This is an **unofficial** client and is not affiliated with the MOUNTS project. The information
presented within the MOUNTS website is provided "as is" and users bear all responsibility and
liability for their use of data and images, and for any indirect, incidental or consequential
damages arising out of any use of, or inability to use, the data.

## Table of Contents

- [Requirements](#requirements)
- [Installation](#installation)
- [Quick Start](#quick-start)
- [Command-line interface](#command-line-interface)
- [Dashboard](#dashboard)
- [About the project](#about-the-project)
- [Publications](#publications)
- [Credits & Acknowledgements](#credits--acknowledgements)
- [Use of the data](#use-of-the-data)
- [API Reference](#api-reference)
    - [`MountsProject`](#mountsprojectfilter_values01-output_dirnone-overwritefalse-verbosefalse)
    - [Utility functions](#utility-functions)
    - [Logging helpers](#logging-helpers)

## Requirements

- **Python** `>=3.11`
- **uv** — Python package
  manager ([installation guide](https://docs.astral.sh/uv/getting-started/installation/))

## Installation

Install from PyPI:

```bash
uv add mounts-project
```

Or install the latest from GitHub:

```bash
uv add git+https://github.com/martanto/mounts-project
```

Or, to work on the source:

```bash
git clone https://github.com/martanto/mounts-project
cd mounts-project
uv sync
```

## Quick Start

Minimal example (see [`main.py`](main.py)):

```python
from mounts_project import MountsProject


def main():
    mounts = MountsProject(verbose=True)

    # Scrape every volcano in the built-in catalog
    mounts.extract()

    # Access the per-volcano DataFrames
    data = mounts.data

    # Export to ./output/xlsx/<volcano>.xlsx + ./output/all-volcanoes.xlsx
    mounts.save(filetype="xlsx")


if __name__ == "__main__":
    main()
```

Run it:

```bash
uv run python main.py
```

The full pipeline is chainable:

```python
MountsProject(verbose=True).extract().save(filetype="csv")
```

Outputs land under `./output/`:

```
output/
├── all-volcanoes.csv
├── csv/
│   ├── lewotobi-laki-laki.csv
│   ├── marapi.csv
│   └── ...
└── json/                # cached raw scrape; reused on subsequent runs
    ├── lewotobi-laki-laki-264180.json
    └── ...
```

To monitor your own list of volcanoes instead of the built-in Indonesian catalog, pass them to
`extract()`:

```python
volcanoes = [
    {"name": "Etna", "code": "211060"},
    {"name": "Stromboli", "code": "211040"},
]
MountsProject().extract(volcanoes=volcanoes).save()
```

## Command-line interface

Installing the package registers a `mounts` console script:

```bash
uv run mounts --help
uv run mounts save --help
```

### `mounts save`

Extract every volcano in the default catalog and write the result.

```bash
uv run mounts save --type csv                       # → ./output/csv/*.csv + all-volcanoes.csv
uv run mounts save --type xlsx --output-dir data    # → ./data/xlsx/*.xlsx + all-volcanoes.xlsx
uv run mounts save --overwrite -v                   # force re-fetch + verbose logs
```

| Option         | Default    | Description                                        |
|----------------|------------|----------------------------------------------------|
| `--type`       | `csv`      | Output format (`csv` or `xlsx`).                   |
| `--output-dir` | `./output` | Override the output directory.                     |
| `--overwrite`  | off        | Re-fetch from MOUNTS even when cached JSON exists. |
| `--verbose`    | off        | Emit per-volcano info logs during extraction.      |

### `mounts dashboard`

Launch the Streamlit dashboard.
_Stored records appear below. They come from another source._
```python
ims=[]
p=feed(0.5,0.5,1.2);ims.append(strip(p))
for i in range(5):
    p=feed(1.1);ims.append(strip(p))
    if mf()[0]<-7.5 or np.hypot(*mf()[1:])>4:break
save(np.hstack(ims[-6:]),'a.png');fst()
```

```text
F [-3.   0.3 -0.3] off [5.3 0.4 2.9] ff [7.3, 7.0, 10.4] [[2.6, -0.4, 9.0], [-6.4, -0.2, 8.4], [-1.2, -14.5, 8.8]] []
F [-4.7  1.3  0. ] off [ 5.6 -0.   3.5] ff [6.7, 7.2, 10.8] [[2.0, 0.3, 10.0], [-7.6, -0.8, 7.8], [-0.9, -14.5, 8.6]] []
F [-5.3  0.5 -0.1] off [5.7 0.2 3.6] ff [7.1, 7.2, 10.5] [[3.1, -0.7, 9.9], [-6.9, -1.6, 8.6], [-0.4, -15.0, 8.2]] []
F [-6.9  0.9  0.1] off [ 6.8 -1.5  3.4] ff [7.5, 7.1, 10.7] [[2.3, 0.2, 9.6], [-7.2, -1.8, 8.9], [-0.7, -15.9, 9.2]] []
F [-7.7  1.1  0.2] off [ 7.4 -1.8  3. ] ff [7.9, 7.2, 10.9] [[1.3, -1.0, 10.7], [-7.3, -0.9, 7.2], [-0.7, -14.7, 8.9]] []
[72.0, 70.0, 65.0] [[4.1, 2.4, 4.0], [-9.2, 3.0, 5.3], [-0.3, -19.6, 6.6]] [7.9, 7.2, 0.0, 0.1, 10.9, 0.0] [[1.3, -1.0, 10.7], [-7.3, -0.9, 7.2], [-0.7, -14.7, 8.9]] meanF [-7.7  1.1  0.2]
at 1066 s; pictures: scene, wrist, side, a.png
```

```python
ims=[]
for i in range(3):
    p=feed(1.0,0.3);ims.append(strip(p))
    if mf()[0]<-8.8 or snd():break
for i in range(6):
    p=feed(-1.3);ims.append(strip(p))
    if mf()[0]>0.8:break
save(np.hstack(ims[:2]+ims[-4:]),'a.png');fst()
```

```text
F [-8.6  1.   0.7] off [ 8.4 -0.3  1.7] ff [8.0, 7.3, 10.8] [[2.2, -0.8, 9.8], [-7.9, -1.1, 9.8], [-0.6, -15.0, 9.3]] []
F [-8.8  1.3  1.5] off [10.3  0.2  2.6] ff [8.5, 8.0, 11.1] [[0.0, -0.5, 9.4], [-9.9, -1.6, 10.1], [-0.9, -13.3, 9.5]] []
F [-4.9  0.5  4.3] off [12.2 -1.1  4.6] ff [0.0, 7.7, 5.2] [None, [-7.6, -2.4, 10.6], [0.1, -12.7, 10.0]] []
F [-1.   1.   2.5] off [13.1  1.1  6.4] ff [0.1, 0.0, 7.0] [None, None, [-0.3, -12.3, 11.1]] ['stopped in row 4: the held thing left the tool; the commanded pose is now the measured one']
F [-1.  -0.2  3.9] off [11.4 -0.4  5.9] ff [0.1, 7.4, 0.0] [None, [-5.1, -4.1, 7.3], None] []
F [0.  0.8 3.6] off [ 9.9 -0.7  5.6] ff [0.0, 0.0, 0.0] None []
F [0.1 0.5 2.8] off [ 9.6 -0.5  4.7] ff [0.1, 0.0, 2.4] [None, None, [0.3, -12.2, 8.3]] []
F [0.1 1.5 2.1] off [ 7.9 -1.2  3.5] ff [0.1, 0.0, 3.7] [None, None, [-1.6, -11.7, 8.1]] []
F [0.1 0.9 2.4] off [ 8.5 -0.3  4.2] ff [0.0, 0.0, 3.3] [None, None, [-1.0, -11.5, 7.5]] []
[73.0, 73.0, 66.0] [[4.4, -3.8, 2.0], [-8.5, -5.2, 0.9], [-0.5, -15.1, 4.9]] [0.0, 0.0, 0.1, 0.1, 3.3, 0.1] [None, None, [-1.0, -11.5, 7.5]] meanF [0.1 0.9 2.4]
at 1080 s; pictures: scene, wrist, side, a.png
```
Any extra arguments are forwarded to
`streamlit run`:

```bash
uv run mounts dashboard
uv run mounts dashboard --server.port 9000 --server.headless true
```

## Dashboard

`mounts dashboard` opens a Streamlit app that groups the extracted data by
volcano and by data type (SO2 / Thermal). Install the extras first:

```bash
uv sync --extra dashboard
uv run mounts dashboard
```

The dashboard reads `output/all-volcanoes.csv` from the current working
directory. If it does not exist yet, click **Refresh data** in the sidebar
or run `uv run mounts save --type csv` once to populate it.

## About the project

MOUNTS is a project conceptualized and led by Sébastien Valade since April 2017. Its aim is
to develop an operational monitoring system for volcanoes worldwide using satellite imagery.
It currently focuses on processing of Sentinel-1 (SAR), Sentinel-2 (SWIR), and Sentinel-5P (TROPOMI)
data.
Artificial intelligence "plugins" are developed and implemented in the processing chain to assist
monitoring tasks.

The project was from April 2017 to October 2019 funded by GEO.X and carried at TU-Berlin
(Computer Vision & Remote Sensing group, Prof. O. Hellwich) and GFZ
(Physics of Earthquakes and Volcanoes section, Priv. Doz. T. Walter).
Since March 2020, the project is carried at UNAM (Instituto de Geofísica, Mexico City).
The server running both the system and website is however still hosted at CV TU-Berlin,
with the kind agreement of Prof. Hellwich.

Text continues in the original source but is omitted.